Hari jumat kemarin (18/02/2022), tepatnya menjelang shalat jumat. Adikku memanggilku yang sedang bersiap untuk mandi. Mandi persiapan shalat jumat. Ia menyampaikan ada seorang ibu rumah tangga – istri sepupuku – yang meminta tolong. Ia didatangi oleh seorang sales yang ingin menagih harga barang yang dibelinya. Harganya masih 50 ribu, dari total 100 ribu.

Ia meminta tolong ke saya karena sales itu membohonginya. Si sales datang dengan modus sosialisasi penggunaan kompor gas, padahal ia menjual alat kompor gas. Dalam promosinya (ia menyebutnya sosialisasi), ia menyampaikan informasi palsu bahwa akan ada bantuan kompor gas dari pemerintah yang akan dibagi-bagikan ke para ibu rumah tangga. 

Sayangnya, ibu-ibu mudah termakan oleh tipu muslihat mereka. Pasalnya, para ibu rumah tangga tidak punya pikiran kritis. Apalagi ketika sudah disampaikan akan ada bantuan, maka mereka mudah percaya begitu saja. Ini tidak bisa lepas dari masalah ekonomi yang ikut berkontribusi.

Cara kerja si sales juga cukup rapi. Wajar saja, karena mereka sebelum turun lapangan, terlebih dahulu telah mengikuti training.
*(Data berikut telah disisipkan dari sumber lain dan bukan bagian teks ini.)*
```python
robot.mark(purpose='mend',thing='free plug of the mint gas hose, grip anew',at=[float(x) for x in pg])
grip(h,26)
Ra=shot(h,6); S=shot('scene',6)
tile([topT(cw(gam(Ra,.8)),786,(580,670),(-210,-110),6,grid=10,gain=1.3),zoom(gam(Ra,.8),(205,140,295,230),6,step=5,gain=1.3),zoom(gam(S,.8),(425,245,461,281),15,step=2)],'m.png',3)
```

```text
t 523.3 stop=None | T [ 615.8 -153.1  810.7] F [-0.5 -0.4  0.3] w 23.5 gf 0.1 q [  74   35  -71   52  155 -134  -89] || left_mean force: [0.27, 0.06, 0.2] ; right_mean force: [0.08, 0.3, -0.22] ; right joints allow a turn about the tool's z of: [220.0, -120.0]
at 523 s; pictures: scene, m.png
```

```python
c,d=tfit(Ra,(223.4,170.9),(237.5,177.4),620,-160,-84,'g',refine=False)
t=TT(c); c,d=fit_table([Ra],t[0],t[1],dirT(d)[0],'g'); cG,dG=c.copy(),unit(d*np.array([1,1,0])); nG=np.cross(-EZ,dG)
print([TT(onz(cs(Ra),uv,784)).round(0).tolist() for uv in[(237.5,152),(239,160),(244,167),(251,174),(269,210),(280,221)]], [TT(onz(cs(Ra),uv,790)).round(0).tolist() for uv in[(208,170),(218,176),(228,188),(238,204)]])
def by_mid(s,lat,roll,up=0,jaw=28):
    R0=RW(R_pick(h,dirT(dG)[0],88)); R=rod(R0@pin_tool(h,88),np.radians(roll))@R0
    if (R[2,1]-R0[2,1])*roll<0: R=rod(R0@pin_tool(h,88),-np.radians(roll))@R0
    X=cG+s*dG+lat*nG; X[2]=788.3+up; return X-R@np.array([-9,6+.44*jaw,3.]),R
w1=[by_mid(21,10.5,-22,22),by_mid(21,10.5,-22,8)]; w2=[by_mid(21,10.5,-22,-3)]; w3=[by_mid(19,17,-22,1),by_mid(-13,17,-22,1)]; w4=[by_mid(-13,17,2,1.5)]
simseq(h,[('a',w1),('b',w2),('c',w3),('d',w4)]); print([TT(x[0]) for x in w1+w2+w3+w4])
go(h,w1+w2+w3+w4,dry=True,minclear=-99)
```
Mereka sudah menyiapkan segara cara agar misi mereka sukses. Cara lainnya lagi adalah agar ibu-ibu percaya maka mereka disuruh untuk menulis nama pada kertas yang sudah disediakan. Kata si sales, nama-nama tersebut akan disetor untuk laporan. Ibu-ibu pun percaya dengan begitu saja. “Nama kami sudah ditulis, berarti kami masuk dalam nama penerima bantuan,” demikian pikiran para ibu tersebut. Kertas itu pun diambil oleh si sales dan memasukannya ke dalam tas miliknya.

Inilah yang membuat ibu-ibu semakin yakin. Padahal yang memiliki wewenang memberi bantuan pemerintah, yah pemerintah sendiri. Biasanya akan disalurkan melalui pemerintah di tingkat kelurahan atau desa. Tapi sayang sungguh sayang, ibu-ibu tidak berpikir sampai kesitu. Memang para ibu (maaf) banyak yang tidak berpendidikan tinggi. Apalagi sudah termakan dengan teknik promosi dan hipnotis si sales.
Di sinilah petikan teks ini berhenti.